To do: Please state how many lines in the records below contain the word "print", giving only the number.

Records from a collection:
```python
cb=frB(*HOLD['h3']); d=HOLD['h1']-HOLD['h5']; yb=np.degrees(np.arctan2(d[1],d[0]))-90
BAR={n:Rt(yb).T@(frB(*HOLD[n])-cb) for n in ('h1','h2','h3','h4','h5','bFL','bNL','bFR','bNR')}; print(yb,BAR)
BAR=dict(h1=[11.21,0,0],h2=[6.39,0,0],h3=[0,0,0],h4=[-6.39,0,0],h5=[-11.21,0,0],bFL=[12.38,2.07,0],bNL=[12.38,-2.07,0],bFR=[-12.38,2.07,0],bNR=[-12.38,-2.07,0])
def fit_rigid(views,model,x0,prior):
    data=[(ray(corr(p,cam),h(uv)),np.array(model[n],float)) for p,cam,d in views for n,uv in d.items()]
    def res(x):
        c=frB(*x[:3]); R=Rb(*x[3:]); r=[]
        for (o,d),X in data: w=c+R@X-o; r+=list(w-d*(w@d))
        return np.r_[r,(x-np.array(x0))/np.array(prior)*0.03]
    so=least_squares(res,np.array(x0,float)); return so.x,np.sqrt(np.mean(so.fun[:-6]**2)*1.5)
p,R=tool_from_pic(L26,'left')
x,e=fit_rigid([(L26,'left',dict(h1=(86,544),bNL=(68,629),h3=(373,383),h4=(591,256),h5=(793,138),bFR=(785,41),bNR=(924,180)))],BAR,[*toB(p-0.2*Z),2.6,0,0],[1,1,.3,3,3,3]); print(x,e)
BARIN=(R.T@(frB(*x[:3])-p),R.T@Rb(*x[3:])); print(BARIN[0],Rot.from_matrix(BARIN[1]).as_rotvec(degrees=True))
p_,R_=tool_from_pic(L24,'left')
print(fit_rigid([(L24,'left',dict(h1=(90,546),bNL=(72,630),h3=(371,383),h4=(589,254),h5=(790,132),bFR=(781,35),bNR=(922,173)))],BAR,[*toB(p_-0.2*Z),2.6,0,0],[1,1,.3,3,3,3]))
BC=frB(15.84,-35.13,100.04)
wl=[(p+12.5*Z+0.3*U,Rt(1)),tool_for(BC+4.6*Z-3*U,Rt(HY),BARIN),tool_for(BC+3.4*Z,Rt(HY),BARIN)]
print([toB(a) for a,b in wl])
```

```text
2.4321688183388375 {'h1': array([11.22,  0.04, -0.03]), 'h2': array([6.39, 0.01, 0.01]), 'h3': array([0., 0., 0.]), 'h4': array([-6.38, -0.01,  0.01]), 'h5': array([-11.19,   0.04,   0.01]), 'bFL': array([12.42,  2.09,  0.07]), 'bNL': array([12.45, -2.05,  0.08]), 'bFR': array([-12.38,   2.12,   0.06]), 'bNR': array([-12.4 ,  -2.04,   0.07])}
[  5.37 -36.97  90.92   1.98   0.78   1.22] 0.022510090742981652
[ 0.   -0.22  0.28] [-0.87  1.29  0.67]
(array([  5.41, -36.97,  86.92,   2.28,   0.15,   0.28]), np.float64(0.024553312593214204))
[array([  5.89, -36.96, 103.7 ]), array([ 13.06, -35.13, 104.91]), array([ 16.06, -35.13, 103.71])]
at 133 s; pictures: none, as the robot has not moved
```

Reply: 5